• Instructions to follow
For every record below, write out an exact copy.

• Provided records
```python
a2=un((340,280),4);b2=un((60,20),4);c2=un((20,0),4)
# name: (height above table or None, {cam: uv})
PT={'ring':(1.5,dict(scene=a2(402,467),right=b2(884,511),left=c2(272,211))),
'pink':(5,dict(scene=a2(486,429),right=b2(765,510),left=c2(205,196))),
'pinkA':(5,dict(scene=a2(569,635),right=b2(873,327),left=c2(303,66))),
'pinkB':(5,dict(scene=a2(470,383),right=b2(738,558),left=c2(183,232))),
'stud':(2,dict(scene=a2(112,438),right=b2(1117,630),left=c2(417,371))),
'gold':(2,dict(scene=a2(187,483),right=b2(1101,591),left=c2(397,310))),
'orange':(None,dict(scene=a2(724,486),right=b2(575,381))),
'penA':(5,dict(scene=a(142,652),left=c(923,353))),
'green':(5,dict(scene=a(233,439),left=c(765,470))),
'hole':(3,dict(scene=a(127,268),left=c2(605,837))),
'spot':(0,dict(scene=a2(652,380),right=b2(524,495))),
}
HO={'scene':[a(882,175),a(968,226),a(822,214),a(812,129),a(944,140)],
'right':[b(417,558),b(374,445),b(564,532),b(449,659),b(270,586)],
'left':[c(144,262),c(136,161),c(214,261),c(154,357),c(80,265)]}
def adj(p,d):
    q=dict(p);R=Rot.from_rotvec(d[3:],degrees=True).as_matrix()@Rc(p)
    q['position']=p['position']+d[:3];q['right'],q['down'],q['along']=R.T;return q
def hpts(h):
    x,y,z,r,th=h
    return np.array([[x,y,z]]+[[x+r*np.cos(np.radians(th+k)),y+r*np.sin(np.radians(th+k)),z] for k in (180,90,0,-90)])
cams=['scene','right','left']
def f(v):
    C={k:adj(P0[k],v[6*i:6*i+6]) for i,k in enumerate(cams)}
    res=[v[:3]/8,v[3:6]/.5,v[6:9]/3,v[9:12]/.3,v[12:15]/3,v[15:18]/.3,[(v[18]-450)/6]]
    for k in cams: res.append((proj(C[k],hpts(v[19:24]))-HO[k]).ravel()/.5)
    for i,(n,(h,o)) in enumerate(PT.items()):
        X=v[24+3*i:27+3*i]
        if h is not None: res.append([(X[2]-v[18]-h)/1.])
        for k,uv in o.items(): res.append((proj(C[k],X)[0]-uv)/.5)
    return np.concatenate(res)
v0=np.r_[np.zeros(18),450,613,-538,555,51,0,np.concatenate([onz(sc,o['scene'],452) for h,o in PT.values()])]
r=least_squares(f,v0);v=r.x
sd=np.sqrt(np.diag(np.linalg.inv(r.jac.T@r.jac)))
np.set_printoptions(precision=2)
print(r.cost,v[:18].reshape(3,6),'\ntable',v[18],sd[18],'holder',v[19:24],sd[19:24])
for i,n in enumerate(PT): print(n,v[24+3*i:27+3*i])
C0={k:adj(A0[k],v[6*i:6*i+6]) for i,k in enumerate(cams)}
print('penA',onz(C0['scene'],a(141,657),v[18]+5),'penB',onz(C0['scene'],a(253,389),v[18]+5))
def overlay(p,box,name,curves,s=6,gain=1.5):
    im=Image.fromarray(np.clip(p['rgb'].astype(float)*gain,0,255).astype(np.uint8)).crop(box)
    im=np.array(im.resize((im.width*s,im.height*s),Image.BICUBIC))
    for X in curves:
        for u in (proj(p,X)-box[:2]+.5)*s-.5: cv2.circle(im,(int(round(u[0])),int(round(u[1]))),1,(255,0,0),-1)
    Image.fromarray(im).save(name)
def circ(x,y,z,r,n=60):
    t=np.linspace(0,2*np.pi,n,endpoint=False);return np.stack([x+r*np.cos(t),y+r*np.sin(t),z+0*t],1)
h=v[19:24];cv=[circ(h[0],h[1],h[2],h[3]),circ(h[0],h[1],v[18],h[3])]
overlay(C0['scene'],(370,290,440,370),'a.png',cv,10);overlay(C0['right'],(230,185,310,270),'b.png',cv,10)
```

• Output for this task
```python
a2=un((340,280),4);b2=un((60,20),4);c2=un((20,0),4)
# name: (height above table or None, {cam: uv})
PT={'ring':(1.5,dict(scene=a2(402,467),right=b2(884,511),left=c2(272,211))),
'pink':(5,dict(scene=a2(486,429),right=b2(765,510),left=c2(205,196))),
'pinkA':(5,dict(scene=a2(569,635),right=b2(873,327),left=c2(303,66))),
'pinkB':(5,dict(scene=a2(470,383),right=b2(738,558),left=c2(183,232))),
'stud':(2,dict(scene=a2(112,438),right=b2(1117,630),left=c2(417,371))),
'gold':(2,dict(scene=a2(187,483),right=b2(1101,591),left=c2(397,310))),
'orange':(None,dict(scene=a2(724,486),right=b2(575,381))),
'penA':(5,dict(scene=a(142,652),left=c(923,353))),
'green':(5,dict(scene=a(233,439),left=c(765,470))),
'hole':(3,dict(scene=a(127,268),left=c2(605,837))),
'spot':(0,dict(scene=a2(652,380),right=b2(524,495))),
}
HO={'scene':[a(882,175),a(968,226),a(822,214),a(812,129),a(944,140)],
'right':[b(417,558),b(374,445),b(564,532),b(449,659),b(270,586)],
'left':[c(144,262),c(136,161),c(214,261),c(154,357),c(80,265)]}
def adj(p,d):
    q=dict(p);R=Rot.from_rotvec(d[3:],degrees=True).as_matrix()@Rc(p)
    q['position']=p['position']+d[:3];q['right'],q['down'],q['along']=R.T;return q
def hpts(h):
    x,y,z,r,th=h
    return np.array([[x,y,z]]+[[x+r*np.cos(np.radians(th+k)),y+r*np.sin(np.radians(th+k)),z] for k in (180,90,0,-90)])
cams=['scene','right','left']
def f(v):
    C={k:adj(P0[k],v[6*i:6*i+6]) for i,k in enumerate(cams)}
    res=[v[:3]/8,v[3:6]/.5,v[6:9]/3,v[9:12]/.3,v[12:15]/3,v[15:18]/.3,[(v[18]-450)/6]]
    for k in cams: res.append((proj(C[k],hpts(v[19:24]))-HO[k]).ravel()/.5)
    for i,(n,(h,o)) in enumerate(PT.items()):
        X=v[24+3*i:27+3*i]
        if h is not None: res.append([(X[2]-v[18]-h)/1.])
        for k,uv in o.items(): res.append((proj(C[k],X)[0]-uv)/.5)
    return np.concatenate(res)
v0=np.r_[np.zeros(18),450,613,-538,555,51,0,np.concatenate([onz(sc,o['scene'],452) for h,o in PT.values()])]
r=least_squares(f,v0);v=r.x
sd=np.sqrt(np.diag(np.linalg.inv(r.jac.T@r.jac)))
np.set_printoptions(precision=2)
print(r.cost,v[:18].reshape(3,6),'\ntable',v[18],sd[18],'holder',v[19:24],sd[19:24])
for i,n in enumerate(PT): print(n,v[24+3*i:27+3*i])
C0={k:adj(A0[k],v[6*i:6*i+6]) for i,k in enumerate(cams)}
print('penA',onz(C0['scene'],a(141,657),v[18]+5),'penB',onz(C0['scene'],a(253,389),v[18]+5))
def overlay(p,box,name,curves,s=6,gain=1.5):
    im=Image.fromarray(np.clip(p['rgb'].astype(float)*gain,0,255).astype(np.uint8)).crop(box)
    im=np.array(im.resize((im.width*s,im.height*s),Image.BICUBIC))
    for X in curves:
        for u in (proj(p,X)-box[:2]+.5)*s-.5: cv2.circle(im,(int(round(u[0])),int(round(u[1]))),1,(255,0,0),-1)
    Image.fromarray(im).save(name)
def circ(x,y,z,r,n=60):
    t=np.linspace(0,2*np.pi,n,endpoint=False);return np.stack([x+r*np.cos(t),y+r*np.sin(t),z+0*t],1)
h=v[19:24];cv=[circ(h[0],h[1],h[2],h[3]),circ(h[0],h[1],v[18],h[3])]
overlay(C0['scene'],(370,290,440,370),'a.png',cv,10);overlay(C0['right'],(230,185,310,270),'b.png',cv,10)
```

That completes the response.